How Do Crypto Banks Work? - Identity Review | Global Tech Think Tank - Identity Review | Global Tech Think Tank

With claims of significantly higher interest payouts than traditional banks, the development of crypto banks and yields have seen a rapid rise these past few months. This ascent begs the questions: how is this possible? How are these digital financial institutions able to pay their users such high interest rates? And, more importantly, what really is a crypto bank?

How Crypto Banks Work

To understand how a crypto bank functions, one must understand how a traditional bank functions. 

Typically, people associate banks with brick and mortar buildings that hold physical cash backed by governments, precious metals, or another representation. Crypto banks, alternatively, aren’t associated with any physical locations or currency. Rather, crypto banks hold consumers’ crypto holdings, backed on the blockchain with a public ledger that anyone can access. Given that the blockchain is powered by a decentralized network of computers and secured through smart contracts, crypto banks are more transparent than traditional banking institutions.

Interest and Crypto Banks

Crypto banks and normal banks both lend currency to individuals or institutions. A normal bank, for instance, will take a customer’s deposits and use it to lend to another customer with a specified interest rate. Consumers who use these banks will receive a small portion of the interest banks earn as a payout for lending their capital. 

Crypto banks work similarly, but unlike normal banks, crypto banks do not have the same reserve requirements normal banks do. Reserve requirements limit the amount banks can lend out by requiring them to have a certain amount of currency in storage. As such, crypto banks are able to offer users interest payouts as high as 8-12% annual percentage yield (APY).

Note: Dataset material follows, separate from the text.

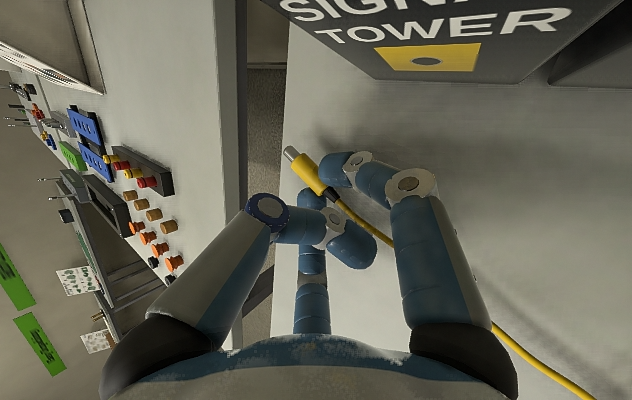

Such interest rates are not without drawbacks. Unlike normal fiat currency, cryptocurrency is volatile. The value of a cryptocurrency held by a DeFi bank can drop to zero overnight. Withdrawing cryptocurrency and converting it to normal fiat currency can likewise result in gas fees, tapering the return amount markedly. 

Conventional Banks vs. Crypto Banks

At first glance, it may appear that crypto banks are superior to normal banks given their high yields. But crypto’s instability may defeat the entire purpose of housing funds in a central digital location. Conventional banks provide utility for their security; one can invest their capital and be assured with certainty that their money will remain secure for some period of time. This same sort of security does not exist in DeFi banks. Depositing one’s currency within a crypto bank is an investment into the currency, a belief that whatever coin—Bitcoin, Etherum, Solana, or any other crypto—will maintain its value such that the yield will prove beneficial.

Are Crypto Banks the Future?

As with most innovation within the realm of cryptocurrency, the ubiquity of a new technology relies on stability. For a normal consumer with limited capital, placing one’s money into a crypto bank for higher yields is a risky decision. However, these banks also represent increased accessibility to finances and economics—federal regulations aren’t as prominent, and interest rates are more reliant on consumer supply and demand. Regardless of whether crypto banks become the new norm, the innovation is playing a significant role in democratizing finance. 

Jibran Khalil is a computer scientist and entrepreneur from the University of Texas at Austin. He is a Tech Innovation Fellow at Identity Review and creator of My Workout Group, an iOS app that uses social accountability to help people workout.